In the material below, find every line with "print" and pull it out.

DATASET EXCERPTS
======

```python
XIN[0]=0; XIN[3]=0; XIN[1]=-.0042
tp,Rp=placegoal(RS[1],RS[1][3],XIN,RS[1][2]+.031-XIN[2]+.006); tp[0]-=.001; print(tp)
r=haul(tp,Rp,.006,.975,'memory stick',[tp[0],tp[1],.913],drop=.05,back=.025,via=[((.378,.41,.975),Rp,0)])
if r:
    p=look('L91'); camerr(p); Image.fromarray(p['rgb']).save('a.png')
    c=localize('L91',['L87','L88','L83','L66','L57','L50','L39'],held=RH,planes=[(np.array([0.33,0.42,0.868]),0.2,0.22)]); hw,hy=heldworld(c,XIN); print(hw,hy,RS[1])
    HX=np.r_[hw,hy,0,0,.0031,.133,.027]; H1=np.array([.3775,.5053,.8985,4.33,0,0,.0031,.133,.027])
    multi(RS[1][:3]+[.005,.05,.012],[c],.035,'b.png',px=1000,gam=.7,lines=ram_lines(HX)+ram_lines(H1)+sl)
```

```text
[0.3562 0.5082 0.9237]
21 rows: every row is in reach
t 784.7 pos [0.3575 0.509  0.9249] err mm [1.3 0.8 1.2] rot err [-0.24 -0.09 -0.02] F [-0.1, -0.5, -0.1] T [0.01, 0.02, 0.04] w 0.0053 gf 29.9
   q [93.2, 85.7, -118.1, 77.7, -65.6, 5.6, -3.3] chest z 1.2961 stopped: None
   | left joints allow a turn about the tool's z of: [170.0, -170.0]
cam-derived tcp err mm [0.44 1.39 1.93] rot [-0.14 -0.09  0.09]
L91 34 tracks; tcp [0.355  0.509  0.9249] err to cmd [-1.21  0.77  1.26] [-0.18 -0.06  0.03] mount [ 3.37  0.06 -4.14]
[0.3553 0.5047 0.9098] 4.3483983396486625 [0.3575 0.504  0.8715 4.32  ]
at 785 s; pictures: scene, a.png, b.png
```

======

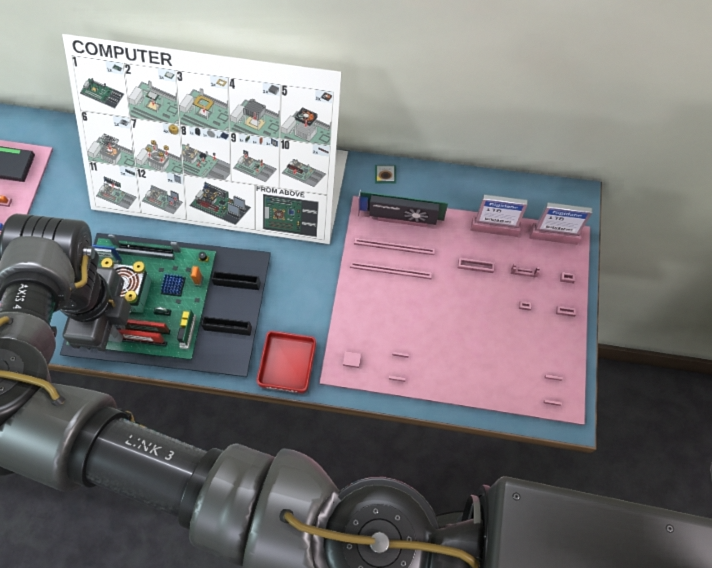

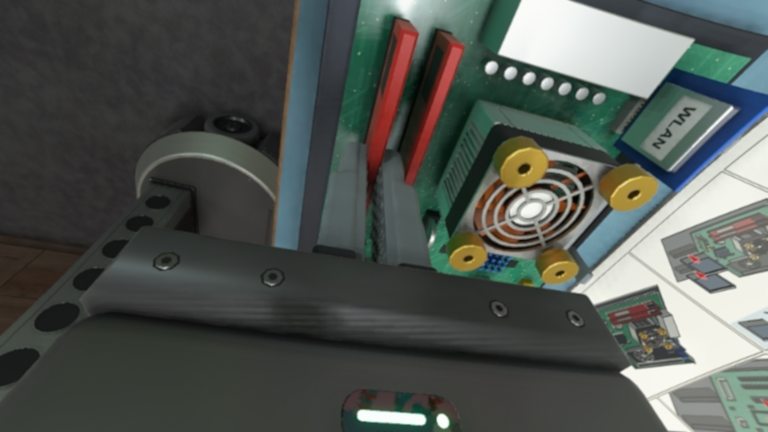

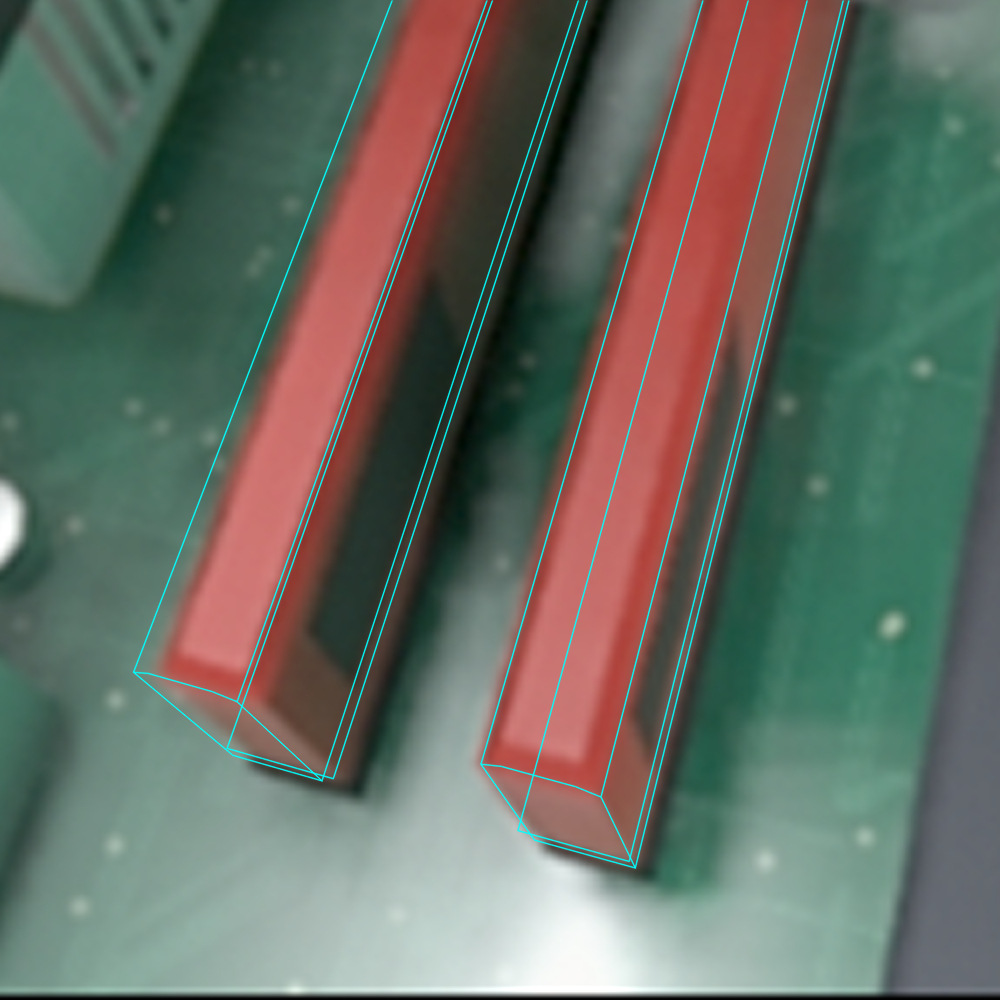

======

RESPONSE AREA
tp,Rp=placegoal(RS[1],RS[1][3],XIN,RS[1][2]+.031-XIN[2]+.006); tp[0]-=.001; print(tp)
    c=localize('L91',['L87','L88','L83','L66','L57','L50','L39'],held=RH,planes=[(np.array([0.33,0.42,0.868]),0.2,0.22)]); hw,hy=heldworld(c,XIN); print(hw,hy,RS[1])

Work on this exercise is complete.